SARS seizes illicit cigarettes worth R6 million


The South African Revenue Service (SARS) has seized illicit cigarettes from a number of Cape Town traders valued at R6 million.

The SARS Customs National Rapid Response Team, together with the South African Police Service (SAPS), seized the consignment on Thursday.

In a statement, the revenue collector said the raid saw 443 master cases, each containing 50 cartons of various brands of cigarettes, seized in the intelligence-driven operation.

SARS said the operation was part of its heightened focus on illicit trade in cigarettes and tobacco products to protect the local industry and broader economy.

The revenue service said the involvement of other enforcement agencies reflects government’s approach in which various departments co-operate for a more effective use of resources, greater impact and visibility.

SARS Commissioner Edward Kieswetter said the import of illicit cigarettes and other goods such as clothing and textiles, counterfeit medicines or remedies, as well as second hand motor vehicles, amongst others, destroys local industry and contributes to the shedding of jobs.

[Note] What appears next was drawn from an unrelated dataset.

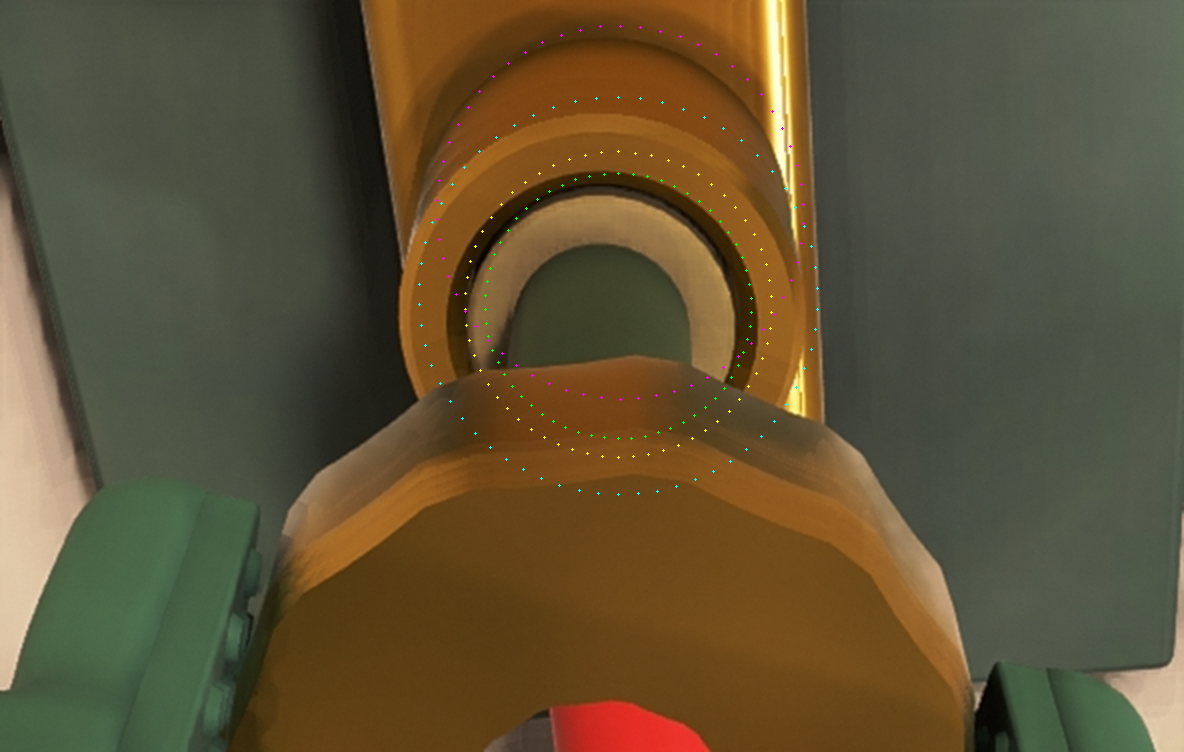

“These activities also rob the country of much needed revenue that enables government to deliver basic services to the poor and vulnerable, such as old age pensions, and offer relief to struggling businesses and their employees following the recent riots,” he said in a statement.

Kieswetter said there were also health risks for consumers, as illegally imported cigarettes do not comply with South African health regulations and pose a serious health risk to smokers.

“There is also a strong connection between these activities and international crime syndicates involved in human trafficking, gun-running, drug-smuggling and terrorism.

“SARS has a mandate to facilitate legitimate trade and will not tolerate illicit trade that harms our economy and our people, which is aligned with our strategic objective to make it hard and costly for those who do not comply with our tax and customs and excise legislation,” the Commissioner said.